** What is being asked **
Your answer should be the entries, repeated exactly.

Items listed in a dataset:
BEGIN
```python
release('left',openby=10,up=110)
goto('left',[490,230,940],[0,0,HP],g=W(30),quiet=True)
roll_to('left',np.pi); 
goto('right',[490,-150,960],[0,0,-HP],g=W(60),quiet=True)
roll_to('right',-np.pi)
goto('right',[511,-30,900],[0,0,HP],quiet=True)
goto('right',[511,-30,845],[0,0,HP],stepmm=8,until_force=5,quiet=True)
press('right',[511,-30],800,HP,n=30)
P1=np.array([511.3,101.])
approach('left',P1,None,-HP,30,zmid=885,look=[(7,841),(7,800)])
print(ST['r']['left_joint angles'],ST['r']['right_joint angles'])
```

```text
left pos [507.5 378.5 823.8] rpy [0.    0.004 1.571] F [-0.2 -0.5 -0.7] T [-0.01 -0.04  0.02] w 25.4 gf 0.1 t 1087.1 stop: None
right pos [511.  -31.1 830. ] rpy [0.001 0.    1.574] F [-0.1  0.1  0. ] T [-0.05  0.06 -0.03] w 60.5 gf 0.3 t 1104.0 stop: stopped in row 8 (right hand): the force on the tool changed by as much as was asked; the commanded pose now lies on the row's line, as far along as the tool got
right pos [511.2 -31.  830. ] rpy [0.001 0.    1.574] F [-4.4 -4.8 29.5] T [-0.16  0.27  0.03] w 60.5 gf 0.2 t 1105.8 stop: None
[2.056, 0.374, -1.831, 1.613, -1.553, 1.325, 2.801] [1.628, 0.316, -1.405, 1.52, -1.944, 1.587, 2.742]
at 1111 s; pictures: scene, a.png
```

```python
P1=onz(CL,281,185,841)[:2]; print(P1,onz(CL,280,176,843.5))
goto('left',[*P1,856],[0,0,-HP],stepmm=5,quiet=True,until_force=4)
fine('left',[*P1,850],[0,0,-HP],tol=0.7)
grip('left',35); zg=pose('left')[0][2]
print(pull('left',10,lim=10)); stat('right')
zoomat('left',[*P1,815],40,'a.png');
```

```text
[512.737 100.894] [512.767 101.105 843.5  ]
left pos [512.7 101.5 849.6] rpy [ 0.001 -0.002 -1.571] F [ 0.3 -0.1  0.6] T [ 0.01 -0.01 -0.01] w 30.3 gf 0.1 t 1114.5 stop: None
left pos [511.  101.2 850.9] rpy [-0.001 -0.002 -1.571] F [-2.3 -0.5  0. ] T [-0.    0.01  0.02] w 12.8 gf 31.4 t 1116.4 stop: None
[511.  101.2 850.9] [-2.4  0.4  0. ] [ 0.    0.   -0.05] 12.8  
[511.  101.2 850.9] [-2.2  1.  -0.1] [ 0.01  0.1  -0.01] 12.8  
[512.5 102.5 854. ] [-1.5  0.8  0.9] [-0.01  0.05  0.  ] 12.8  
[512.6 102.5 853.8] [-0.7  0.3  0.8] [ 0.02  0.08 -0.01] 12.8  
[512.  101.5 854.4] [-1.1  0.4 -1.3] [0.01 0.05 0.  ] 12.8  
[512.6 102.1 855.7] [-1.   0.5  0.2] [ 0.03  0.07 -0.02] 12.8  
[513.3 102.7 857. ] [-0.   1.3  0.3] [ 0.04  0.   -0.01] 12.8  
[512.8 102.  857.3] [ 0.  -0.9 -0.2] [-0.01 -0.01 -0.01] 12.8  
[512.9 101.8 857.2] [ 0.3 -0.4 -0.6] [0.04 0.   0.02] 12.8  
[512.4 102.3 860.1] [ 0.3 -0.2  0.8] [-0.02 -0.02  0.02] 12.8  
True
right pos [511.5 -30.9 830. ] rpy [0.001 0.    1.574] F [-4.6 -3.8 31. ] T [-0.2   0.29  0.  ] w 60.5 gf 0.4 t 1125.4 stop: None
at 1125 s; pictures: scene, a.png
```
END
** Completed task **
```python
release('left',openby=10,up=110)
goto('left',[490,230,940],[0,0,HP],g=W(30),quiet=True)
roll_to('left',np.pi); 
goto('right',[490,-150,960],[0,0,-HP],g=W(60),quiet=True)
roll_to('right',-np.pi)
goto('right',[511,-30,900],[0,0,HP],quiet=True)
goto('right',[511,-30,845],[0,0,HP],stepmm=8,until_force=5,quiet=True)
press('right',[511,-30],800,HP,n=30)
P1=np.array([511.3,101.])
approach('left',P1,None,-HP,30,zmid=885,look=[(7,841),(7,800)])
print(ST['r']['left_joint angles'],ST['r']['right_joint angles'])
```

```text
left pos [507.5 378.5 823.8] rpy [0.    0.004 1.571] F [-0.2 -0.5 -0.7] T [-0.01 -0.04  0.02] w 25.4 gf 0.1 t 1087.1 stop: None
right pos [511.  -31.1 830. ] rpy [0.001 0.    1.574] F [-0.1  0.1  0. ] T [-0.05  0.06 -0.03] w 60.5 gf 0.3 t 1104.0 stop: stopped in row 8 (right hand): the force on the tool changed by as much as was asked; the commanded pose now lies on the row's line, as far along as the tool got
right pos [511.2 -31.  830. ] rpy [0.001 0.    1.574] F [-4.4 -4.8 29.5] T [-0.16  0.27  0.03] w 60.5 gf 0.2 t 1105.8 stop: None
[2.056, 0.374, -1.831, 1.613, -1.553, 1.325, 2.801] [1.628, 0.316, -1.405, 1.52, -1.944, 1.587, 2.742]
at 1111 s; pictures: scene, a.png
```

```python
P1=onz(CL,281,185,841)[:2]; print(P1,onz(CL,280,176,843.5))
goto('left',[*P1,856],[0,0,-HP],stepmm=5,quiet=True,until_force=4)
fine('left',[*P1,850],[0,0,-HP],tol=0.7)
grip('left',35); zg=pose('left')[0][2]
print(pull('left',10,lim=10)); stat('right')
zoomat('left',[*P1,815],40,'a.png');
```

```text
[512.737 100.894] [512.767 101.105 843.5  ]
left pos [512.7 101.5 849.6] rpy [ 0.001 -0.002 -1.571] F [ 0.3 -0.1  0.6] T [ 0.01 -0.01 -0.01] w 30.3 gf 0.1 t 1114.5 stop: None
left pos [511.  101.2 850.9] rpy [-0.001 -0.002 -1.571] F [-2.3 -0.5  0. ] T [-0.    0.01  0.02] w 12.8 gf 31.4 t 1116.4 stop: None
[511.  101.2 850.9] [-2.4  0.4  0. ] [ 0.    0.   -0.05] 12.8  
[511.  101.2 850.9] [-2.2  1.  -0.1] [ 0.01  0.1  -0.01] 12.8  
[512.5 102.5 854. ] [-1.5  0.8  0.9] [-0.01  0.05  0.  ] 12.8  
[512.6 102.5 853.8] [-0.7  0.3  0.8] [ 0.02  0.08 -0.01] 12.8  
[512.  101.5 854.4] [-1.1  0.4 -1.3] [0.01 0.05 0.  ] 12.8  
[512.6 102.1 855.7] [-1.   0.5  0.2] [ 0.03  0.07 -0.02] 12.8  
[513.3 102.7 857. ] [-0.   1.3  0.3] [ 0.04  0.   -0.01] 12.8  
[512.8 102.  857.3] [ 0.  -0.9 -0.2] [-0.01 -0.01 -0.01] 12.8  
[512.9 101.8 857.2] [ 0.3 -0.4 -0.6] [0.04 0.   0.02] 12.8  
[512.4 102.3 860.1] [ 0.3 -0.2  0.8] [-0.02 -0.02  0.02] 12.8  
True
right pos [511.5 -30.9 830. ] rpy [0.001 0.    1.574] F [-4.6 -3.8 31. ] T [-0.2   0.29  0.  ] w 60.5 gf 0.4 t 1125.4 stop: None
at 1125 s; pictures: scene, a.png
```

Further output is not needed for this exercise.